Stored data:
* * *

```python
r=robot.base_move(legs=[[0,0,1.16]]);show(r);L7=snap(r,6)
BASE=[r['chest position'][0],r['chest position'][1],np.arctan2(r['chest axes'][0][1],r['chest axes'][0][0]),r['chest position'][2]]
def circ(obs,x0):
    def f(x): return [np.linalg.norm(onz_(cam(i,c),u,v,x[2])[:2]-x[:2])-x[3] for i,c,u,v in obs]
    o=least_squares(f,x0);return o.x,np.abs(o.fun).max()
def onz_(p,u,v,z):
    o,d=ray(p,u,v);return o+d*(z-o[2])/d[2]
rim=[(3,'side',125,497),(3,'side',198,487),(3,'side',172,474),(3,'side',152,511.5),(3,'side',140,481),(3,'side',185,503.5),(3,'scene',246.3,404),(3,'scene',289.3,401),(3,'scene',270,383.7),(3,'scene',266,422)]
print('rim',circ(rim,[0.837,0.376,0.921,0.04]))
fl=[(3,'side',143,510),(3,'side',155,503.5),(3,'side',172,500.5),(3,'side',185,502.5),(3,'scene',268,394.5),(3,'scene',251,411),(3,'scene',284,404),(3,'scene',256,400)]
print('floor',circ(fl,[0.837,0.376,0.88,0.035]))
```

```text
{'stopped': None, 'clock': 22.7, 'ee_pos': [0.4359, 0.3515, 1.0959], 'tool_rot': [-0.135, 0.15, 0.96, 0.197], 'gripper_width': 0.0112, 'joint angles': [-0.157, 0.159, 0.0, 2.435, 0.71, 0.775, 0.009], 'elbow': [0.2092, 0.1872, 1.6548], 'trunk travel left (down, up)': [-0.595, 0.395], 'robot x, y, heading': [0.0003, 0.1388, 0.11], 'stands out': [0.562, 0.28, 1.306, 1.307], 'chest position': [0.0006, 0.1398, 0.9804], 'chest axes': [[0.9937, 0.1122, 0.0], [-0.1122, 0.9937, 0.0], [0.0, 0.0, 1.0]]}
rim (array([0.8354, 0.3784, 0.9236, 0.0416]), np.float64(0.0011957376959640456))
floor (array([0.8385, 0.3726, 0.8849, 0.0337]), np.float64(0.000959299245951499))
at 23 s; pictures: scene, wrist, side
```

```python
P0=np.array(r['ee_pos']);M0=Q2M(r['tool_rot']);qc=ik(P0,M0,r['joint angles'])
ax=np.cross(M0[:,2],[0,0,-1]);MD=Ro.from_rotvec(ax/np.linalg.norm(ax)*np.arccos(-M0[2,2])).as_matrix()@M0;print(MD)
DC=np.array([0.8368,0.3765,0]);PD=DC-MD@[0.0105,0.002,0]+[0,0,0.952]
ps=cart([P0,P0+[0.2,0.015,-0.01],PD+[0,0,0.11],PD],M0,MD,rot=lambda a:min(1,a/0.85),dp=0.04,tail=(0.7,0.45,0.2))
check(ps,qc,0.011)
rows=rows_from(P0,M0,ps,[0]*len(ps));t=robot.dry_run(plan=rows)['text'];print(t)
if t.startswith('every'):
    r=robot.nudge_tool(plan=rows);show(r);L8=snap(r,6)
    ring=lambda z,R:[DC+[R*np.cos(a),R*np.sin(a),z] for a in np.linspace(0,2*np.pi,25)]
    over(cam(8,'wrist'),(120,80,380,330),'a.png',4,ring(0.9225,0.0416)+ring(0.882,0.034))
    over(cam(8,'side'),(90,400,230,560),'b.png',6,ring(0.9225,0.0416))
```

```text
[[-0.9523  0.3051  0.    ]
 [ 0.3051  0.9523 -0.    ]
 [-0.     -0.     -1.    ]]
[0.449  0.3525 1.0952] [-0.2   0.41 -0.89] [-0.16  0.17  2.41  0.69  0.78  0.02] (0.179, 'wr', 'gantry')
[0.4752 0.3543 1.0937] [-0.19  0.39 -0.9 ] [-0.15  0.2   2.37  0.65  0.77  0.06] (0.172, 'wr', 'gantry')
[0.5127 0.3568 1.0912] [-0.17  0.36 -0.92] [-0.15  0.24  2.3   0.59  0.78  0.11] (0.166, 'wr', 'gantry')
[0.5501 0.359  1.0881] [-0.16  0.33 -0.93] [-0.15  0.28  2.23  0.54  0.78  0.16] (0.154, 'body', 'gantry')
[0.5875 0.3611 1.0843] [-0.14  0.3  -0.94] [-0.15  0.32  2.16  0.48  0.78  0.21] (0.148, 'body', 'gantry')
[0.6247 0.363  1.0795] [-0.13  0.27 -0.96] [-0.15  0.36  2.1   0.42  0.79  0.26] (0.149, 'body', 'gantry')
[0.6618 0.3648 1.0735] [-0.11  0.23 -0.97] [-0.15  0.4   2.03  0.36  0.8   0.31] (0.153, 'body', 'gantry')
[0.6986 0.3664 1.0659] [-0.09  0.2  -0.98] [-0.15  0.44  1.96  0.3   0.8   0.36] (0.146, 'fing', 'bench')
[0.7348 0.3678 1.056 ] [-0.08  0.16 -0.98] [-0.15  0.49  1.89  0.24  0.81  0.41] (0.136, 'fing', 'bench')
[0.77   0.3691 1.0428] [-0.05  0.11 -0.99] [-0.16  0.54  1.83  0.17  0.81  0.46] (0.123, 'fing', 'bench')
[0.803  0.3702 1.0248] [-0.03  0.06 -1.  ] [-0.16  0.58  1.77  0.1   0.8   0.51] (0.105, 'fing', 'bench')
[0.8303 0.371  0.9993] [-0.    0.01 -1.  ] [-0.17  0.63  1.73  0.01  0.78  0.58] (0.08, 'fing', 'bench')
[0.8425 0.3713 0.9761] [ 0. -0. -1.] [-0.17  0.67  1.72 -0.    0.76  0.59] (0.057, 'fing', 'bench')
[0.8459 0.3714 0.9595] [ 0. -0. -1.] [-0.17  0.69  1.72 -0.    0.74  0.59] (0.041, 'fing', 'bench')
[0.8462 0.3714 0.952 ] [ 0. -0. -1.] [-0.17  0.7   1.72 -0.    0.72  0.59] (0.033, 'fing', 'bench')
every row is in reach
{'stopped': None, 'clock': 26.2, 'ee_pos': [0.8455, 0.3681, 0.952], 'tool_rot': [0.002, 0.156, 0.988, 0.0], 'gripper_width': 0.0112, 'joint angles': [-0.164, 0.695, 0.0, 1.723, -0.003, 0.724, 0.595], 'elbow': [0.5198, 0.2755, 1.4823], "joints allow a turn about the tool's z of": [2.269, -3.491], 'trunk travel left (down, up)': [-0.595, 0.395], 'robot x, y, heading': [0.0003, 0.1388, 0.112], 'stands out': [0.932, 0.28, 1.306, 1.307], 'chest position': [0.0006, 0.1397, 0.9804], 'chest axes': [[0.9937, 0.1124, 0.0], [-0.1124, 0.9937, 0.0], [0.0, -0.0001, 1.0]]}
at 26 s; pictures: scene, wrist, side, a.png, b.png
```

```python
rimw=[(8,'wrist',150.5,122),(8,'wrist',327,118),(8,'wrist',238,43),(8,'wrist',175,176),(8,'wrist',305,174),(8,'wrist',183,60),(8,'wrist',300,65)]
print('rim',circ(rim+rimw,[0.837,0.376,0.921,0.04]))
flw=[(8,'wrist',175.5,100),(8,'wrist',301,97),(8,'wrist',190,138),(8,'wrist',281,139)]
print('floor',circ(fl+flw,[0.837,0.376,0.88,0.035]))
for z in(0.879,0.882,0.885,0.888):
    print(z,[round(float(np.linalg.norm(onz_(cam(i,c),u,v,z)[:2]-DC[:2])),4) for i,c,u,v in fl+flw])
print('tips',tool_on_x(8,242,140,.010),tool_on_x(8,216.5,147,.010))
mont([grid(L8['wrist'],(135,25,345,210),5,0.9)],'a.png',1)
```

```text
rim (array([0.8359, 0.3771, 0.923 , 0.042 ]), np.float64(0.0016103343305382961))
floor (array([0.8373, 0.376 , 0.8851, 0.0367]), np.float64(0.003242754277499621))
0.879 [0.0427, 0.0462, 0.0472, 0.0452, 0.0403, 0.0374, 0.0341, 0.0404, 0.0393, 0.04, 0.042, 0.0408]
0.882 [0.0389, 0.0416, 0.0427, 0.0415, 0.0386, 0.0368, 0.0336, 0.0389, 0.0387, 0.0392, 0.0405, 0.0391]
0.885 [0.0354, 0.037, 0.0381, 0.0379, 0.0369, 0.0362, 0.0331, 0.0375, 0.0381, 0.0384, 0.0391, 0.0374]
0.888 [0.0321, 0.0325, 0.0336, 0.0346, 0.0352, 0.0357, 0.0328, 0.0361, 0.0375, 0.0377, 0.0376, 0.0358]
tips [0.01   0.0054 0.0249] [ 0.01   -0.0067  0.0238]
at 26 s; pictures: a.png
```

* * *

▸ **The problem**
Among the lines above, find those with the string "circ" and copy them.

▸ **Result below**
def circ(obs,x0):
print('rim',circ(rim,[0.837,0.376,0.921,0.04]))
print('floor',circ(fl,[0.837,0.376,0.88,0.035]))
print('rim',circ(rim+rimw,[0.837,0.376,0.921,0.04]))
print('floor',circ(fl+flw,[0.837,0.376,0.88,0.035]))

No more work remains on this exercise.